Controls for immunocytochemistry: an update

Abstract

Immunocytochemistry is a highly productive method in biomedical research used to identify proteins and other macromolecules in tissues and cells. Control samples are required to show label localization is correct, but the understanding and use of immunocytochemistry controls have been inconsistent. A new classification of immunocytochemical controls is proposed that will help in understanding this most important component of the experiment. The three types of controls required for immunocytochemistry are primary antibody controls that show the specificity of the primary antibody binding to the antigen, secondary antibody controls that show the label is specific to the primary antibody, and label controls that show the labeling is the result of the label added and not the result of endogenous labeling. Publications containing immunocytochemical results must give details of how these controls were performed.

Figure 1.

An immunoglobulin G (IgG) antibody is a single protein made from four peptides joined by disulfide bonds. There is a single constant region (white) containing the Fc portion and species-specific antigens. The variable region (gray) contains the Fab portion that binds the epitope portion of the antigen. The short protein found only in the variable region is known as the light chain; the large protein that is part of the constant and variable region is the heavy chain. The IgG can be digested by the protease enzyme, papain, at the hinge region (flexible region of the heavy chain), into an Fc end (constant end) and a Fab end (variable end). The antigen is the molecule used to immunize the animal, and the epitope is one of many portions of the antigen that can generate antibodies. Figure reproduced with permission from Burry (2010).

Figure 2.

Absorption control is the incubation of the primary antibody with the antigen used to generate the antibody. (A) The primary antibody incubated with excess antigens binds all of the Fab sites capable of binding the antigen in the tissue (arrow). (B) If the correct antigen and an incorrect antigen have the same epitope (arrows), then binding to both is inhibited by the absorption control. (C) In some cases, the antigen adsorbed by the antibody binds to proteins in the tissue, and the adsorbed antibody appears to bind to a protein (#4) independently of the antibody. Figure reproduced with permission from Burry (2010).

Figure 3.

(A) Incubation with antibodies should show antibody binding to only the correct antigen. Nonspecific binding can result from charged groups that bind proteins, including antibodies.
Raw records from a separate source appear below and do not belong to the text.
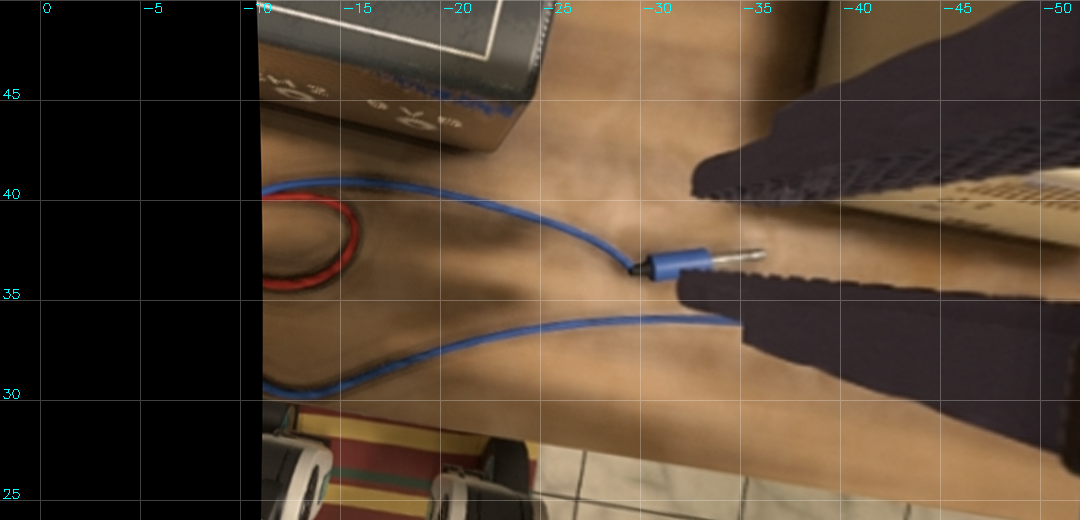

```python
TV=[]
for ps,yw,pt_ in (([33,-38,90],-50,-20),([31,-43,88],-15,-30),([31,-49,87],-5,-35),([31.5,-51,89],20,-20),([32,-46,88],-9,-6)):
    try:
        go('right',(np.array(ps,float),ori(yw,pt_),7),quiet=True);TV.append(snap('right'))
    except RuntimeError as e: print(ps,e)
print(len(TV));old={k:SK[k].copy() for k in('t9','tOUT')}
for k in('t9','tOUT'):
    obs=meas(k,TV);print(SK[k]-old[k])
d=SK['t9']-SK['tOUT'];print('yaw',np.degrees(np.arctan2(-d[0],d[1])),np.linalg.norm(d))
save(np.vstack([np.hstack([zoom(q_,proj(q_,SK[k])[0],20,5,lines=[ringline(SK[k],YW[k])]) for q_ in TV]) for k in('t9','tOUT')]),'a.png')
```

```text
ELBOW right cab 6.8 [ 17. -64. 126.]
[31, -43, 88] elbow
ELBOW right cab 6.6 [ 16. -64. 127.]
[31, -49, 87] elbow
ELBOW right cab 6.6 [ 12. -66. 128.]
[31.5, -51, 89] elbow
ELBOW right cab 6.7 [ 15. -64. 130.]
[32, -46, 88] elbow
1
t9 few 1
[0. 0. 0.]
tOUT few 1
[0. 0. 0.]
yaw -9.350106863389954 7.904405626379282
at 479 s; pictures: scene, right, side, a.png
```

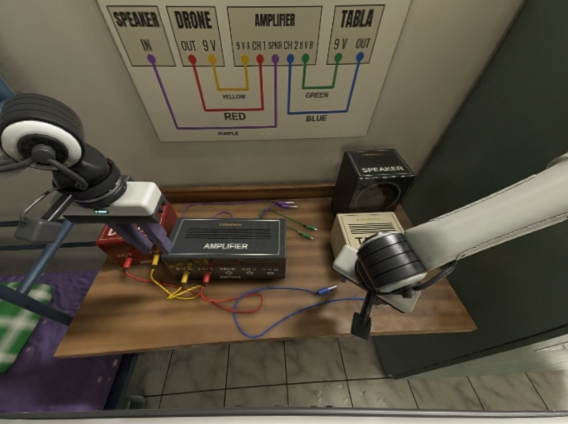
The tissue can have Fc receptors that bind to the Fc region of any antibody. Some tissues can have exposed endogenous antibodies. In experiments with multiple primary antibodies, incorrect binding by other antibodies can occur. (B) There are blocking agents that block each of the sites that cause nonspecific binding. The primary antibody binds to the correct antigen and is not affected by any of the blocking agents. Charged groups can be quenched by any protein, and BSA is commonly used because it is not a source of antibody binding. The Fc receptors must be quenched by the Fc end of an IgG antibody that has no ability to bind other antigens; normal serum from the same species as the secondary antibody is commonly used. Endogenous antibodies are blocked by incubations with antispecies Fab fragments that are used only when tissue from injured animals is processed. In experiments with multiple primary antibodies, where incorrect binding of labeled secondary antibodies is suspected, the secondary antibody control shows this incorrect binding. Reproduced with permission from Burry (2010).